Anyway, I now know the drive saves 5W spun down because this command has immediate effect:
# ataidle -o /dev/ad4
Followed shortly by:
Nov 13 16:51:11 dusty kernel: ad4: TIMEOUT-WRITE=DMA retrying (1 retry left) LBA=23261855

I settled on (But using the rc.conf format):
ataidle -I 6 -S 10 /dev/ad4
because I think the "Idle timer" (minutes) and "Supsend timer" (minutes) stack to 16 minutes. Setting the suspend time has an effect of immediately spinning down the disk though (mentioned in the man page)

No logging means I have to figure out how often the drive spins up/down using other means. (I don't think the wake from idle (disk seems to keep spinning) or suspend triggers a message.)

Chuck wrote:
":You might also want to note that 2.5" laptop drives are/should be  explicitly designed to spin down and park themselves much more often than generic IDE drives are; some generic desktop drives will fail quite rapidly (ie, in a matter of months) if you attempt to spin them down many times a day.:"

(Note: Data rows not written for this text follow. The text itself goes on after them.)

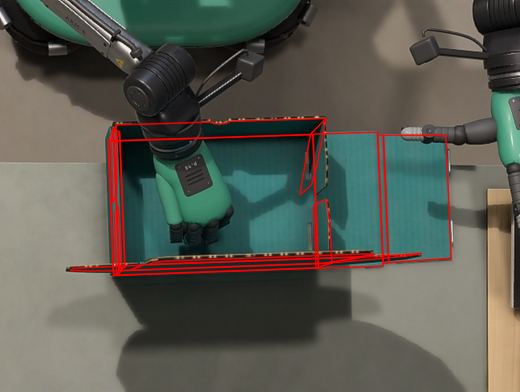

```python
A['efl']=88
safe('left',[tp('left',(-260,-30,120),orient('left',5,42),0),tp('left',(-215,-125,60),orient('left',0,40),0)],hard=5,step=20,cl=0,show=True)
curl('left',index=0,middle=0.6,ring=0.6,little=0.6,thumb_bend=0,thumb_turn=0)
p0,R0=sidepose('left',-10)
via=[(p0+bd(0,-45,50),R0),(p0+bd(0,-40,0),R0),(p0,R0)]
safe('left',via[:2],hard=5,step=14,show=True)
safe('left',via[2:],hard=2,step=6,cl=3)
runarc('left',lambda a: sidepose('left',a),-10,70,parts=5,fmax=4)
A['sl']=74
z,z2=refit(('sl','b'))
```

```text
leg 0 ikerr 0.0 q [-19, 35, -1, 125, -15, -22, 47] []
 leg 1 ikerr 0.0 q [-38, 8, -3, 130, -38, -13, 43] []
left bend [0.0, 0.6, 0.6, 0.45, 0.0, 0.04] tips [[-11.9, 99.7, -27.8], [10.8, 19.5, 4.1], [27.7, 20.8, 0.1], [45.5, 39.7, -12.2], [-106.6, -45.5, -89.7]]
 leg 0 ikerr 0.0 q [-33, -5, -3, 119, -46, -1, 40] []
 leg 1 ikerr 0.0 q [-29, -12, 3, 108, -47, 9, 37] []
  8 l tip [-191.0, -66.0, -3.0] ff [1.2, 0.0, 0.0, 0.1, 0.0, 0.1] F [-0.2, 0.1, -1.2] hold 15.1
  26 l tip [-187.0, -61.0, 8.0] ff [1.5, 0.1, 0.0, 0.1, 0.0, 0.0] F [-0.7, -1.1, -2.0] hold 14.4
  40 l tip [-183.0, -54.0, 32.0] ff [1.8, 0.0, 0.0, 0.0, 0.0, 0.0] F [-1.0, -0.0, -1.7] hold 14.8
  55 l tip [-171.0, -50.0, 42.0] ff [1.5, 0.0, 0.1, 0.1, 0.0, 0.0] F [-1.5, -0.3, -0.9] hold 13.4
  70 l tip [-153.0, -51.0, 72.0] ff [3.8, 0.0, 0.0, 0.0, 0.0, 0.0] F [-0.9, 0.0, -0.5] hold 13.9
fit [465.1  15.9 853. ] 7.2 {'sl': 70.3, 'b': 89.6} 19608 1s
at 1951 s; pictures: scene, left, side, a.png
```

I suspect they are rated for a set number of power-on cycles. If (say) 5 shutdowns/day kills the drive in months, it must be rated for something like 1000. (hmm, I should look it up.)

Ideally, I want 1-5 shutdowns a day, depending on use. I know for a fact I want the drives shutdown when the server is "idling" for hours at a time. When set for a 15 minute time out (with atacontrol), the drive was not getting spurious shut-downs.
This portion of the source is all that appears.